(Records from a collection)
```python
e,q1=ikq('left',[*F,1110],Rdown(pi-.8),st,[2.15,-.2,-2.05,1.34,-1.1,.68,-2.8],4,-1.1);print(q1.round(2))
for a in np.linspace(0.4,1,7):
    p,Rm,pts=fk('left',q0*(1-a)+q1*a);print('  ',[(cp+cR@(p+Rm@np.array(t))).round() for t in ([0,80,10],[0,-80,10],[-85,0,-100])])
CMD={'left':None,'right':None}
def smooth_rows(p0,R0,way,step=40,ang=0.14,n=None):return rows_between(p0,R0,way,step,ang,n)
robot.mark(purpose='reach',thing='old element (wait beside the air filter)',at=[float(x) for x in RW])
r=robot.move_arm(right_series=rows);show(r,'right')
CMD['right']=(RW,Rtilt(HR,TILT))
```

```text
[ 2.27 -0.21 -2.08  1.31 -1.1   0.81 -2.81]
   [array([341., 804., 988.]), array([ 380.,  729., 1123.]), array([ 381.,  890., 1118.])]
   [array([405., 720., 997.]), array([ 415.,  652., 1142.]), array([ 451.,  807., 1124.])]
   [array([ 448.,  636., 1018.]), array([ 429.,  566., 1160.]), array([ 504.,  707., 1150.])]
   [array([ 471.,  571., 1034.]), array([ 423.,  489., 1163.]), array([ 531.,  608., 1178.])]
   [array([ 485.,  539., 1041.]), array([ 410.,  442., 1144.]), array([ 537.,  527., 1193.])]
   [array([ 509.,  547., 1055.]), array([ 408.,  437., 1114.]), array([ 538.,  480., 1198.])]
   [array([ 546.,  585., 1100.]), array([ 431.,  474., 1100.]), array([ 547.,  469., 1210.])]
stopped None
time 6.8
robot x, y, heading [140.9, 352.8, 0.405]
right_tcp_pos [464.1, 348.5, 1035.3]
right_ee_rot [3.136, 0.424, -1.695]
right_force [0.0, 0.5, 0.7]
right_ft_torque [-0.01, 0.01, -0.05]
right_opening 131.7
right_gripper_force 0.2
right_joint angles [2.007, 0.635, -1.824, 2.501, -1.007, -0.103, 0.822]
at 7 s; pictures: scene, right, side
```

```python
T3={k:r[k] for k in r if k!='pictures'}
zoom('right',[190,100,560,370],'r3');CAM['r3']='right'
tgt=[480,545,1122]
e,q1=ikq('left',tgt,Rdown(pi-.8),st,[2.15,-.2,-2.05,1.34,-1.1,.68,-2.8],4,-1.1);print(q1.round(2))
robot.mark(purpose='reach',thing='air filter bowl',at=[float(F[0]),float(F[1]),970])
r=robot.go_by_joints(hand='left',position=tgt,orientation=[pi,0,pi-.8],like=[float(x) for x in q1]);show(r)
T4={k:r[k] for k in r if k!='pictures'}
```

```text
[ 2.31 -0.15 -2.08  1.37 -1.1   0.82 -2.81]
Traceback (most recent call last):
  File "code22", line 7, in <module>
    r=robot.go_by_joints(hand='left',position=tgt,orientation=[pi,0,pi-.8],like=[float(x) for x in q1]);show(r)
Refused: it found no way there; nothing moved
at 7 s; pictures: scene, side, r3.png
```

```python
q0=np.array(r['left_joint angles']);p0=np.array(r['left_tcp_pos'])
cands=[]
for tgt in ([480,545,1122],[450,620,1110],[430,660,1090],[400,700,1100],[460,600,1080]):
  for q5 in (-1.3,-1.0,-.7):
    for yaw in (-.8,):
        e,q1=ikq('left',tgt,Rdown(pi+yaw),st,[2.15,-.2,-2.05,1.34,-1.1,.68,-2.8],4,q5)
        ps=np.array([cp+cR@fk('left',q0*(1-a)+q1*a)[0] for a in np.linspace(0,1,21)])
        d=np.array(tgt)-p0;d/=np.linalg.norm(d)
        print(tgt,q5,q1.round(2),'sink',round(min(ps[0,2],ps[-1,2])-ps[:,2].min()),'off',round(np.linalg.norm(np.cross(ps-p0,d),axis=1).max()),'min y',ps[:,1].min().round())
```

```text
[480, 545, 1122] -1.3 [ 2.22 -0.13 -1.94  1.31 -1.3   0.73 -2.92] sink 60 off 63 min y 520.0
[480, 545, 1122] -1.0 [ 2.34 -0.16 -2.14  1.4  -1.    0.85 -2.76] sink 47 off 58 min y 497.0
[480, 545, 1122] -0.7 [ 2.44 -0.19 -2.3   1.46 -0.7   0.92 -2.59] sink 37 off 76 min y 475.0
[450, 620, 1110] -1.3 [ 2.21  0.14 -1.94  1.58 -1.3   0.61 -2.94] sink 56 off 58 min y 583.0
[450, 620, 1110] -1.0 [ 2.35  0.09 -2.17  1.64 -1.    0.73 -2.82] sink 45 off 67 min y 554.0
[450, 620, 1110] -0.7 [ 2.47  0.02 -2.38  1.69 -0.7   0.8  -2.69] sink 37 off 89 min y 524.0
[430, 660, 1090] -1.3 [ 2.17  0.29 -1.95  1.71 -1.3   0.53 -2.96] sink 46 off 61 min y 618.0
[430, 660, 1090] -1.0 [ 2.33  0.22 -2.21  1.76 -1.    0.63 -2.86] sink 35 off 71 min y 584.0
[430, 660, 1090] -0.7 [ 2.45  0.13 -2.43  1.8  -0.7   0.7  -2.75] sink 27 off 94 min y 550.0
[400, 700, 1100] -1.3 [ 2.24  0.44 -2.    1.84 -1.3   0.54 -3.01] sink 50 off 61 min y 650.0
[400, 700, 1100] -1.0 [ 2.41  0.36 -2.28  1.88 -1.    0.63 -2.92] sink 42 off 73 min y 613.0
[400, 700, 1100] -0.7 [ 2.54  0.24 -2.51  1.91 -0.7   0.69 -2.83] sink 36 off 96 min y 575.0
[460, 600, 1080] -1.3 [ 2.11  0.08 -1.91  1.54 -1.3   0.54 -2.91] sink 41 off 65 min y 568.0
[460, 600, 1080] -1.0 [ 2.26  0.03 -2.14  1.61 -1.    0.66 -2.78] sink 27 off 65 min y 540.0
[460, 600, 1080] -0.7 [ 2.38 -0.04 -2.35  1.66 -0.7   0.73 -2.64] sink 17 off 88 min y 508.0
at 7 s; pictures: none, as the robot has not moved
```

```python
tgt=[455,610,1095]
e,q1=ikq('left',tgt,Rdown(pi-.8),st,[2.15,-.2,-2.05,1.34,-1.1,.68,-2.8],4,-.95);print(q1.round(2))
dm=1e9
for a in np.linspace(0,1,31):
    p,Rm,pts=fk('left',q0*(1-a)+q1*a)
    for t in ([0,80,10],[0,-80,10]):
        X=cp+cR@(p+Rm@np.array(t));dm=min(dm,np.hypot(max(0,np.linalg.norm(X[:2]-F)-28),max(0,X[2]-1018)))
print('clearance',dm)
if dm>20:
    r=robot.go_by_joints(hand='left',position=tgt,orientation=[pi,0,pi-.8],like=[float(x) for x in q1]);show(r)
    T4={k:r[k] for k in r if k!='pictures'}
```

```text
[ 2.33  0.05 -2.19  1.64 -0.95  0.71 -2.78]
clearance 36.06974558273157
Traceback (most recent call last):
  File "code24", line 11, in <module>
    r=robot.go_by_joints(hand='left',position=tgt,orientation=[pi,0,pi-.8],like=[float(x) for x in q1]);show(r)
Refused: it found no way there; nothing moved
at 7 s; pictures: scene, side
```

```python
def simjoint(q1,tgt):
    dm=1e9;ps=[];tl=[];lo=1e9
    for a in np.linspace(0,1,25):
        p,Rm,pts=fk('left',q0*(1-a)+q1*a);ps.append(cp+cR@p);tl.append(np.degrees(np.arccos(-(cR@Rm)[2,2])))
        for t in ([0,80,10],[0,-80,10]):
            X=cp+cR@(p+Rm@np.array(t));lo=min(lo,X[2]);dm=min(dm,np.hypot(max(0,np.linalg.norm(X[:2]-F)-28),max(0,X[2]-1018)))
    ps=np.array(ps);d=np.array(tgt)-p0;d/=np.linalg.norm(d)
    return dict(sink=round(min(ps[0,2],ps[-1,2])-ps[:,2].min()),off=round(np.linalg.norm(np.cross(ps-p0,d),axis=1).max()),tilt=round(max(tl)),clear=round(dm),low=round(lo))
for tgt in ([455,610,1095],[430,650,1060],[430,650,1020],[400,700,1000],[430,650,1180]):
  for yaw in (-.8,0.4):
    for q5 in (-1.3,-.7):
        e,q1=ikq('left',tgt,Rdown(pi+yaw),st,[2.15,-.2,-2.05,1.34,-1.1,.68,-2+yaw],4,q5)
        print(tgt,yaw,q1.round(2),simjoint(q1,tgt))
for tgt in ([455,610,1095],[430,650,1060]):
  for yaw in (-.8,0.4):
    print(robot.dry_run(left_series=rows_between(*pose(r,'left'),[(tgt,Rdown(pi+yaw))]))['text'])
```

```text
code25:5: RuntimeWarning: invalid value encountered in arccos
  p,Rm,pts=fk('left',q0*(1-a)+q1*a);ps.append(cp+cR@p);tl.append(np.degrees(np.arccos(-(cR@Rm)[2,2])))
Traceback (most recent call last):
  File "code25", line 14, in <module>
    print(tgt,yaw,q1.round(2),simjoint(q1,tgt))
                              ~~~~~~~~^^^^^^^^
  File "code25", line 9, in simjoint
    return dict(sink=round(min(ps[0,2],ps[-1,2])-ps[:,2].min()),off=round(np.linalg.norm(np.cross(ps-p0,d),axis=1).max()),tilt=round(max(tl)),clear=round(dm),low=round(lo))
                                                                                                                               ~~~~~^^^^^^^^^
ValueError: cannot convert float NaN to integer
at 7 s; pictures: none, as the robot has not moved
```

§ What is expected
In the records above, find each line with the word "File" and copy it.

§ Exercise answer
  File "code22", line 7, in <module>
  File "code24", line 11, in <module>
  File "code25", line 14, in <module>
  File "code25", line 9, in simjoint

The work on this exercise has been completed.